Meskipun istilah ini tampak lebih seperti jenis pervasi Jepang, patut disebutkan bahwa ini bukan eksklusif Jepang, ada juga istilah dan tren serupa seperti “knee-high socks” atau “thigh high boots”.
Zettai Ryouiki diadopsi oleh pemuda di luar dunia Otaku, dan beberapa orang mungkin melihatnya sebagai cara untuk menunjukkan kepercayaan diri dan harga diri. Beberapa menganggap tren ini sebagai bentuk pemberdayaan perempuan.

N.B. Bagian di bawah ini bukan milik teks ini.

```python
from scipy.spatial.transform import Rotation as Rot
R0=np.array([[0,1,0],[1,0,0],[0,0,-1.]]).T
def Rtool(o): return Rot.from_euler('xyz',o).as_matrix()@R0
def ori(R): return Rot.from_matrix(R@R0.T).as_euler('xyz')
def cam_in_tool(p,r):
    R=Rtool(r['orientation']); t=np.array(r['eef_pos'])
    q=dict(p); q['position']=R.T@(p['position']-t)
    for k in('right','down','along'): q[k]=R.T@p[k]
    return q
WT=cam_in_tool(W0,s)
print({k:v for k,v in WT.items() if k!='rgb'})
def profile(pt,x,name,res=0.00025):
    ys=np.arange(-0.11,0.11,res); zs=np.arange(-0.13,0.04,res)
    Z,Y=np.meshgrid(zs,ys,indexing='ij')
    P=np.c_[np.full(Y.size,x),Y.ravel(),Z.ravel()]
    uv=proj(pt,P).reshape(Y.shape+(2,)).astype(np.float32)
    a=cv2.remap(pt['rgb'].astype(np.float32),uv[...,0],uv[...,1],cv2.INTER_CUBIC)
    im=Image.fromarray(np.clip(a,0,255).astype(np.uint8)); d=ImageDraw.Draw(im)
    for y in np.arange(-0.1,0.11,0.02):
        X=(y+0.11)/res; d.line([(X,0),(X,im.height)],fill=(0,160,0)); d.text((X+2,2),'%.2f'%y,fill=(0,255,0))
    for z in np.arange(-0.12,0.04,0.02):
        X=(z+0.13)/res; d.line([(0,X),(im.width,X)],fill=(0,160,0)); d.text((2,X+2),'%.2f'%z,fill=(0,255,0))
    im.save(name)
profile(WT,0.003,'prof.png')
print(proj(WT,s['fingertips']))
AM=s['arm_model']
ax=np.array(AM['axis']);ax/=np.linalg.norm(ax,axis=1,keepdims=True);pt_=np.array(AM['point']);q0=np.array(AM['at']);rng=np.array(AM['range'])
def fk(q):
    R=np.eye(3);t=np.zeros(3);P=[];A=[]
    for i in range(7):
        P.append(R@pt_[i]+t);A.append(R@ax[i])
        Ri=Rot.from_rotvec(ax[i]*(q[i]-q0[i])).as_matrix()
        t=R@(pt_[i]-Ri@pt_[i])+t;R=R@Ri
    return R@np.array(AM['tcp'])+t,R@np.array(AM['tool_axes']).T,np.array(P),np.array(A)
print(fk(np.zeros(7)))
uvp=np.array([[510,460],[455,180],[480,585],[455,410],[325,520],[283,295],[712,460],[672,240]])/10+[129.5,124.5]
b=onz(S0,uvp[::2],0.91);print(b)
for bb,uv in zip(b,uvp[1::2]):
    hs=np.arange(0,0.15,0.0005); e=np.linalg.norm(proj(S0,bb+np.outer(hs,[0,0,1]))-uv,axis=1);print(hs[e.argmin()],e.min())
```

Bahkan beberapa anggota komunitas otaku menganggap istilah ini menyinggung, sementara yang lain tidak menganggap apa-apa dan banyak gadis masih menggunakan istilah ini. Apa yang Anda pikirkan tentang topik ini? Saya harap Anda menikmati artikel ini dan kami berterima kasih atas komentar dan pembagian.